I don’t have a storefront, just a website. Do the ADA laws apply?
The ADA defines a website as operating “a place of public accommodation.” There are 12 different types of public accommodations this statue lists but the one that encompasses most websites is “other sales or rental establishment.” When the Act was passed in 1988 and signed into law in 1999, the Internet was not what it is today.
If you have a brick and mortar store, your website is an extension of that store and so are the requirements. For those who do not, you’re still under the ADA because of the way the guidelines were originally written to include reasonable accommodation. The lawsuit against Blue Apron.com and NetFlix illustrates this ruling.
We can work with you or your internal IT team and your legal counsel to make sure that all stakeholders understand the requirements of full digital inclusion under the ADA laws and Section 504/508.
Notable Lawsuits Settled or Won
- Target learned this from a $6 Million class action lawsuit settlement, as did H & R Block, Home Depot and other businesses. The fines and consequences are serious for those in non-compliance.
- National Federation of the Blind, et al. v. Target Corporation set a precedent in 2008 when it agreed to settle a lawsuit alleging that its website was not accessible to the blind, agreeing to improve the website and pay $6 million into a “Damages Fund” for members of the class-action lawsuit. The court also awarded about $3.7 million in attorney fees.
- National Federation of the Blind and HRB Digital LLC v. H & R Block. In a March 2014, subsidiaries of H & R Block agreed to pay $45,000 to two individual plaintiffs and a $55,000 civil penalty. The DOJ intervened on accessibility with regards to mobile apps and websites after several disabled persons filed a complaint for not being able to use H & R Block’s website.

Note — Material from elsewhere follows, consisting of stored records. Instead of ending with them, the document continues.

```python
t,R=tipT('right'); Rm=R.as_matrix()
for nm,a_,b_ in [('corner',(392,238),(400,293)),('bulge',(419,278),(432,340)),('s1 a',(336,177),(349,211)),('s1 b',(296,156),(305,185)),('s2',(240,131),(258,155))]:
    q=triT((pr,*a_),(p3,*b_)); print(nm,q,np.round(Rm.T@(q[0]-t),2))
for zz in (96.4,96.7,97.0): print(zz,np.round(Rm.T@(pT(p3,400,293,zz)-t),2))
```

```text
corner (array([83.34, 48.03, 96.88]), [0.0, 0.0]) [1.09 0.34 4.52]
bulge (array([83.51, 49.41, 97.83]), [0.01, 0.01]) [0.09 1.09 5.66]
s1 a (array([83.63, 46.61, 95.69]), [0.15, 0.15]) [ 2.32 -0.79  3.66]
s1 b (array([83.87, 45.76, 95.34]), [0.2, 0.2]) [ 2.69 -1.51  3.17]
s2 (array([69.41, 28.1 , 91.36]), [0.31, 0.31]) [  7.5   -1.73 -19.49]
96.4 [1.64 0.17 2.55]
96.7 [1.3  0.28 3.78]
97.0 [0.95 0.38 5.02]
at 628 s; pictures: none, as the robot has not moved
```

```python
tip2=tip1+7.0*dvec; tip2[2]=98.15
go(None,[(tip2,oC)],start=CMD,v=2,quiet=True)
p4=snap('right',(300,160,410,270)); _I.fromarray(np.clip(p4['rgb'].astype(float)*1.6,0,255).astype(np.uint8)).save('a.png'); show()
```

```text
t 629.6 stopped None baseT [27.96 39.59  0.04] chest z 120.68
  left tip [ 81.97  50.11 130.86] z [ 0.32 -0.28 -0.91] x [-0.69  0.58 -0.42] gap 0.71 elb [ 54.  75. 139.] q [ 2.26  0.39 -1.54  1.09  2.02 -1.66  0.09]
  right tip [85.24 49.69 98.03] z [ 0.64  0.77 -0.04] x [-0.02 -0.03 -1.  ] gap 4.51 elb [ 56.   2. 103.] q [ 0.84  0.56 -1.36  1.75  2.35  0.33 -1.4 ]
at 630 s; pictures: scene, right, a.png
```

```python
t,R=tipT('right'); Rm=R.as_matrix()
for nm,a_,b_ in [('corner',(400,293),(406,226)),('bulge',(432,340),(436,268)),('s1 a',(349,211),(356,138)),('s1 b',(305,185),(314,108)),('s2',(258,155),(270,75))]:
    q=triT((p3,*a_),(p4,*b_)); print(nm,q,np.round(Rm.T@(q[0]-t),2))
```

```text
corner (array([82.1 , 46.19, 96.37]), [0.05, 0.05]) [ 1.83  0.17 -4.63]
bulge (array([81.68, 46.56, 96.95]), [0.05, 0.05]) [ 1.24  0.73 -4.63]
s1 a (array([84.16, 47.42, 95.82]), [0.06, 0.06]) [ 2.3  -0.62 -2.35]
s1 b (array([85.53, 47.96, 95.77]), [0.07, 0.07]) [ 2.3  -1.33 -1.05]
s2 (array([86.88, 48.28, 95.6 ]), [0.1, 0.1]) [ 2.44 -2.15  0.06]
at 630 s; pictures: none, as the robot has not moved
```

- Noel Nightingale, a blind parent Co-Plaintiff, the National Federation of the Blind sued Seattle Public Schools. Nightingale notified the school district in 2012 that its websites were not compatible with the screen reader which reads aloud website content and documents or displayed in braille on another device. The incompatibility was due to changes that had been made on the website in 2012. In 2014, Nightingale sued the district and a settlement was reached. The school board estimated it will cost them approximately $665,000-$815,000 to implement the needed changes, attorney fees, accessibility coordinator and training of staff. Source: SettleTimes.com.
- This was a landmark settlement agreement in that NFB President Mark Riccobono said he intends the settlement agreement to “serve as a model for the nation and should put school districts on notice that we can no longer wait to have equal education for blind students and to have access to information, use of school services, and full participation in school activities by blind faculty, personnel, and parents.”
- Dudley v. Miami University – Ms. Dudley, of Miami University in Oxford, Ohio sued the University for discrimination stating the website did not work with her screen reader. In its separate agreement with Ms. Dudley, the university denied liability but agreed to pay Dudley $108,000 for expenses toward an undergraduate degree at another university. Miami University also agreed to pay Dudley $102,000 for pain and suffering and repay up to $50,000 for student loans. Source: Seattle Times.